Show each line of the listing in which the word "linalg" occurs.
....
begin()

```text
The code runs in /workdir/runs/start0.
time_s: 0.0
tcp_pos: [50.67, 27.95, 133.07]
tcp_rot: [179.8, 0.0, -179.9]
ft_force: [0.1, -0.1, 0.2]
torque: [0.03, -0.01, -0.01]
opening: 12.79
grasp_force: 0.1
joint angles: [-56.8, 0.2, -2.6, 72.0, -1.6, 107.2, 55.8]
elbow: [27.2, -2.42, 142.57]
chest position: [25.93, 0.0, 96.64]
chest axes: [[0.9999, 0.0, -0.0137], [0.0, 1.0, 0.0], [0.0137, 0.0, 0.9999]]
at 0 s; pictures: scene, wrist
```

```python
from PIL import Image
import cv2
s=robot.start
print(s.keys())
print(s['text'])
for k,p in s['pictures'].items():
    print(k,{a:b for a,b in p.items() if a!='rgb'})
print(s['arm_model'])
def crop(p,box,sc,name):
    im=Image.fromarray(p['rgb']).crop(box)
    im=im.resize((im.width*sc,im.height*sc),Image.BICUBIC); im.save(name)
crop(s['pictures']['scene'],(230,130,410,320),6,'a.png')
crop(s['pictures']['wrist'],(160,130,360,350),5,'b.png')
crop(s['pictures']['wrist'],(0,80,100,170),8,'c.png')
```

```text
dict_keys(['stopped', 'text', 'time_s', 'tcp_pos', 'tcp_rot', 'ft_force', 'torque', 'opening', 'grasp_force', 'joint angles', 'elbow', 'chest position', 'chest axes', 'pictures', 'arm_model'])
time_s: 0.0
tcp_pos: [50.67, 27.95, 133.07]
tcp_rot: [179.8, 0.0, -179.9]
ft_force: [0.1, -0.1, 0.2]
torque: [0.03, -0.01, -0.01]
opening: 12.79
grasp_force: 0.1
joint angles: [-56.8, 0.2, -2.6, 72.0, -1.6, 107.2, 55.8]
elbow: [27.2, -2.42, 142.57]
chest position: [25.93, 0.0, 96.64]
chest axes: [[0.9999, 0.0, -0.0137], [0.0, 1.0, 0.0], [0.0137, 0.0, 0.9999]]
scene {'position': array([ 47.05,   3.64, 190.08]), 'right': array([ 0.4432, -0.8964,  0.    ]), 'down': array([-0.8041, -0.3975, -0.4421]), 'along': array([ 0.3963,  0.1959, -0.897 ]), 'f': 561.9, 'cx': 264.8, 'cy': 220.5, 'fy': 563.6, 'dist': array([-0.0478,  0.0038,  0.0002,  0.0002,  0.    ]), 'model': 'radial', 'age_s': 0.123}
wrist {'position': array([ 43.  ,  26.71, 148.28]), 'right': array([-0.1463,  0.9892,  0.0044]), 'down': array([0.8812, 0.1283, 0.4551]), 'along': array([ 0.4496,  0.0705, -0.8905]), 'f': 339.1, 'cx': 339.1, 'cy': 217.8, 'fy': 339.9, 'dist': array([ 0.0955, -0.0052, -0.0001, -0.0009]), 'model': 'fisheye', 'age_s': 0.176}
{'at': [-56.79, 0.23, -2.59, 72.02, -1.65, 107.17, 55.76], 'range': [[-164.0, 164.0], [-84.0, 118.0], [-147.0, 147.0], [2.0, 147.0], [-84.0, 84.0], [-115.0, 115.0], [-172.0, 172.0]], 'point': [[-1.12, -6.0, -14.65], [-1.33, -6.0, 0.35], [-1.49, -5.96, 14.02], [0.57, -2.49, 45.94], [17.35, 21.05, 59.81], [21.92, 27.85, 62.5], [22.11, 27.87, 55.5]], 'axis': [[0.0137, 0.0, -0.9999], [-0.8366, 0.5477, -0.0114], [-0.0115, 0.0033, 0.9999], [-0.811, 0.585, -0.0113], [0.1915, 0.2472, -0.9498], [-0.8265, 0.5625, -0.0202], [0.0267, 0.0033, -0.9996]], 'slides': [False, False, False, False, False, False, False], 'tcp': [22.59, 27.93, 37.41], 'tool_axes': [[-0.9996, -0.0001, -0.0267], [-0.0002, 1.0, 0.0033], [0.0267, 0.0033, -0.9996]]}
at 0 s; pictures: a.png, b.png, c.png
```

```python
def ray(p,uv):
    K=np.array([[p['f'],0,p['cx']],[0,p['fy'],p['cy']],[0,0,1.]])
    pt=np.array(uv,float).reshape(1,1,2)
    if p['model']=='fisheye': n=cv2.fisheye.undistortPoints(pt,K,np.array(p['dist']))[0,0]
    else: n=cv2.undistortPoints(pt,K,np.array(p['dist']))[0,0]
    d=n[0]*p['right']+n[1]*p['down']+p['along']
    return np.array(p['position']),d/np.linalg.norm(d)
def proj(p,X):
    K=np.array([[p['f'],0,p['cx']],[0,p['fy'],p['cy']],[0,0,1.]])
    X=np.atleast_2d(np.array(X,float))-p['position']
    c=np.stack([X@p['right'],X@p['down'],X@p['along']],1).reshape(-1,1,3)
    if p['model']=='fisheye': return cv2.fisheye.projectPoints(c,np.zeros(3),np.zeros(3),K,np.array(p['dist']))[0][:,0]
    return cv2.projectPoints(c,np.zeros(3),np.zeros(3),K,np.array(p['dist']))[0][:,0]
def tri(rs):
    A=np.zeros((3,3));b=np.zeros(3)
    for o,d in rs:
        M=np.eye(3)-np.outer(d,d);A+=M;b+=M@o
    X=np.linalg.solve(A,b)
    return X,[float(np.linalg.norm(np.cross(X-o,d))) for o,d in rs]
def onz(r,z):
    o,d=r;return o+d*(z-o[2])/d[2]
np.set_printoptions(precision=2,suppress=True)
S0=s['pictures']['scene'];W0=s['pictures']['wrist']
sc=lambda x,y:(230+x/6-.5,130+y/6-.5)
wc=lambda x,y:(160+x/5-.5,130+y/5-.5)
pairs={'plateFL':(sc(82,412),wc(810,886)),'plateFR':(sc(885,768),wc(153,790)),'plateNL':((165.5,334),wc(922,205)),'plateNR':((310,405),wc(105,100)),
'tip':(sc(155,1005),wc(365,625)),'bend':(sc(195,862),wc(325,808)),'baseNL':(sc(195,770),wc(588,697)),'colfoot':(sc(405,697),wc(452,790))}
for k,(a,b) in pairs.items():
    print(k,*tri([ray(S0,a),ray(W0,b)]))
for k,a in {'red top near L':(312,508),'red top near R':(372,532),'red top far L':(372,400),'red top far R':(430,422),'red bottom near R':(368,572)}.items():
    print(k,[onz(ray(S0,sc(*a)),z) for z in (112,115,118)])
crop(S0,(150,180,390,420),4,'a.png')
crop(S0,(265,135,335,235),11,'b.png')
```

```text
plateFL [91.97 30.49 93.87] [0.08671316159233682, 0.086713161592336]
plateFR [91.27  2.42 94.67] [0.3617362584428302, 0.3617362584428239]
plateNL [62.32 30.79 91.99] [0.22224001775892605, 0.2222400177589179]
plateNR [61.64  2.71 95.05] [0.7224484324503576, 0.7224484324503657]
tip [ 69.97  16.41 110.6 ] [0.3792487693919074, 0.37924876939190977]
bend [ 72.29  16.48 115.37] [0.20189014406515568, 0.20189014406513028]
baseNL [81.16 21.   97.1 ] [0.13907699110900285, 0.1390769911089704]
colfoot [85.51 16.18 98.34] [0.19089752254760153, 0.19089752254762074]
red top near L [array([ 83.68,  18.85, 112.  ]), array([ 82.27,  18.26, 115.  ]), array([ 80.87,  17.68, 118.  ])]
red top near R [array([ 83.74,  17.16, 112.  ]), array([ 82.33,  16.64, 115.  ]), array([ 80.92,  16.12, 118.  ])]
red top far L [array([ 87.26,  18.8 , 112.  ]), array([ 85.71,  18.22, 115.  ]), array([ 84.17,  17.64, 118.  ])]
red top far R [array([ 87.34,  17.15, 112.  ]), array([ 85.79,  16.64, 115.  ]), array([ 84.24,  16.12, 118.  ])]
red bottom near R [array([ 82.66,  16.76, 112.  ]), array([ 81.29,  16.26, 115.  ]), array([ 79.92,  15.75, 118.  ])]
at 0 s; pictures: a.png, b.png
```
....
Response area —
    return np.array(p['position']),d/np.linalg.norm(d)
    X=np.linalg.solve(A,b)
    return X,[float(np.linalg.norm(np.cross(X-o,d))) for o,d in rs]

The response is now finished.